Cosmo Stafford Crawley (27 May 1904 – 10 February 1989) was an English first-class cricketer, rackets and real tennis player.

==Early life and cricket==
Crawley was the eldest son of Arthur Stafford Crawley, then a curate at St Luke's, Chelsea. He was educated at Harrow School, where he played for the school cricket team against Eton and Winchester, with him heading the averages in 1922. From there, he matriculated to Magdalen College, Oxford. He played one first-class cricket match for Hampshire against Oxford University at Oxford in 1923. The following season, he played once for Oxford University against Middlesex, in addition to playing for the Free Foresters against Oxford University.
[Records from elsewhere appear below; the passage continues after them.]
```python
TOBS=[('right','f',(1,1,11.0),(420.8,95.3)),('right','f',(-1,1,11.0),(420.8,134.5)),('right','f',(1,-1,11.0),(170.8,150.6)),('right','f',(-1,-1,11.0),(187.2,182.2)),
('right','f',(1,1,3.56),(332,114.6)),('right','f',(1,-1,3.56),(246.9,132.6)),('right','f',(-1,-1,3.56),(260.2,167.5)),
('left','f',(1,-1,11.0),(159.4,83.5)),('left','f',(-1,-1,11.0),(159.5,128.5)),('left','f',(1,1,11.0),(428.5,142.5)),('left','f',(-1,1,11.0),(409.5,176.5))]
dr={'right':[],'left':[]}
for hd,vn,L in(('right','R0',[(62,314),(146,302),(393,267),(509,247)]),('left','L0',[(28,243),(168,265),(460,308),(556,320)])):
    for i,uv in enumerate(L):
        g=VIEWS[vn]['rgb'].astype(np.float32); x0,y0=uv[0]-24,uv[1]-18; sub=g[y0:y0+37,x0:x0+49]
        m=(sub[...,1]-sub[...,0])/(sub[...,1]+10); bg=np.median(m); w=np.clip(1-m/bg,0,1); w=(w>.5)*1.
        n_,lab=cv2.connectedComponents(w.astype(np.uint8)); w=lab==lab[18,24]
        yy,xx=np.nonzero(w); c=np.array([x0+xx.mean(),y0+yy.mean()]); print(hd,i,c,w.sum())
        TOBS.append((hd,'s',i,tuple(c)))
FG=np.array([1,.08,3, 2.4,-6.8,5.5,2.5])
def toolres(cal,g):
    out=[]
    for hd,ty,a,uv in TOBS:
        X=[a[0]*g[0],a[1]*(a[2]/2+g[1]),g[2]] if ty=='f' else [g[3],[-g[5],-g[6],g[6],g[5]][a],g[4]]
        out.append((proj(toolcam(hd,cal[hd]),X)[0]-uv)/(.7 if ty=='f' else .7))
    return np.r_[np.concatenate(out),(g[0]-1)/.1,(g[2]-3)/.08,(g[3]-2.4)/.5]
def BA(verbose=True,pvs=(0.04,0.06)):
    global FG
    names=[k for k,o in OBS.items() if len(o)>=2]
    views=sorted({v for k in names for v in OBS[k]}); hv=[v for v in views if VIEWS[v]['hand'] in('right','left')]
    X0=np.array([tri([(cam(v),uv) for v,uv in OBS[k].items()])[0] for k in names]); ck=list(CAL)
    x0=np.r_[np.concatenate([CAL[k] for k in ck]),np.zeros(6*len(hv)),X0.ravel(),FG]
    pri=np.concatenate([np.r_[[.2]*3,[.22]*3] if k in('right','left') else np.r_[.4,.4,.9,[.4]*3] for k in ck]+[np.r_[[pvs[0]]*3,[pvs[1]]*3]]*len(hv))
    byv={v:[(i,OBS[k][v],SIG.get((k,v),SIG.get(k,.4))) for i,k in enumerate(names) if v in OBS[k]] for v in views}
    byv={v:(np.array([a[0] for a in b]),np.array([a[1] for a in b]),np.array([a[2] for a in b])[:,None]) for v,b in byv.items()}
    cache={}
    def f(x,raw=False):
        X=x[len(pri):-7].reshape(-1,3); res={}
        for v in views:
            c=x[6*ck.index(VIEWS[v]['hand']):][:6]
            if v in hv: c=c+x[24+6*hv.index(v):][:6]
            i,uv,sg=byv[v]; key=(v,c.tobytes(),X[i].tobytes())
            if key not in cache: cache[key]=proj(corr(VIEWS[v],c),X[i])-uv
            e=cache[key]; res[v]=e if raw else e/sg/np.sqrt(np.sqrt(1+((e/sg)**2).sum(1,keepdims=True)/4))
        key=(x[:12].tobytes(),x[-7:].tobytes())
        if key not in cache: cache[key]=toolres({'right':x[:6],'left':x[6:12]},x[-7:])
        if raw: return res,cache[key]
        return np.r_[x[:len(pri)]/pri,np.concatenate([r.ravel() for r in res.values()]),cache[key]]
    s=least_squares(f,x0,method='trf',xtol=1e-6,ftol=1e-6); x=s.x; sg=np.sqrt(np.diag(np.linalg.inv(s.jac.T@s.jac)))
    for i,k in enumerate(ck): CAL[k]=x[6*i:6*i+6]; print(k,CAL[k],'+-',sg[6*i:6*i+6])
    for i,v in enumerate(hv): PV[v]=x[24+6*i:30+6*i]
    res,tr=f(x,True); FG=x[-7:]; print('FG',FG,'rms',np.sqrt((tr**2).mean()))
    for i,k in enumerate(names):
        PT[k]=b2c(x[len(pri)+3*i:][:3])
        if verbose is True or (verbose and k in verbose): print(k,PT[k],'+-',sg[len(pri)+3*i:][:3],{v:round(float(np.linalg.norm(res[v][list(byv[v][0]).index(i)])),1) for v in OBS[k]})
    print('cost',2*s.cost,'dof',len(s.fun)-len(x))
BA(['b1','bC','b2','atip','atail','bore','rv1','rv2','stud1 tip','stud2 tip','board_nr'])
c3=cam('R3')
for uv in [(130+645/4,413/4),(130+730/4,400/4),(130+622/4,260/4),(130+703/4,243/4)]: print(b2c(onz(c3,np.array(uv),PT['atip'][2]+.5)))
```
In 1925, he made a further two appearance for Oxford University against Leicestershire. He would later make two further first-class appearances, playing for the Harlequins in 1927, and for Middlesex in 1929, with Oxford University the opponents in both matches; all six of his first-class appearances thus came either for or against Oxford University. In his six matches at first-class level, Crawley scored 243 runs at an average of 22.09, with one half century.

==Rackets and real tennis==
Crawley played rackets while at Harrow School, and both rackets and real tennis while studying at Oxford. He won the British amateur rackets doubles championship in 1936 and 1937 with J. C. F. Simpson, and in 1939 and 1946 with John Pawle. He and Pawle also won the 1939 amateur real tennis doubles, beating the 3rd and 4th Lord Aberdares, then aged 54 and 20, in the final. He also captained the English rackets team against the United States in 1947, in addition to winning the Canadian Championship doubles with Pawle. Writing in The Times after Crawley's death, Alec Douglas-Home noted that "In the doubles he was master of all the arts of this fastest of ball-games".

==Later life and death==
Crawley joined the insurance broking firm of C.T. Bowring & Co. in 1925 and was a director 1934–67 and a consultant to the firm 1967–73. He was an underwriting member of Lloyd's. At the outbreak of the Second World War, he was given an emergency commission as a second lieutenant in the Coldstream Guards, serving until 1945. Crawley died at Westminster in February 1989. His brother, Aidan, was a first-class cricketer and politician. His cousin, Charles Crawley, was also a first-class cricketer.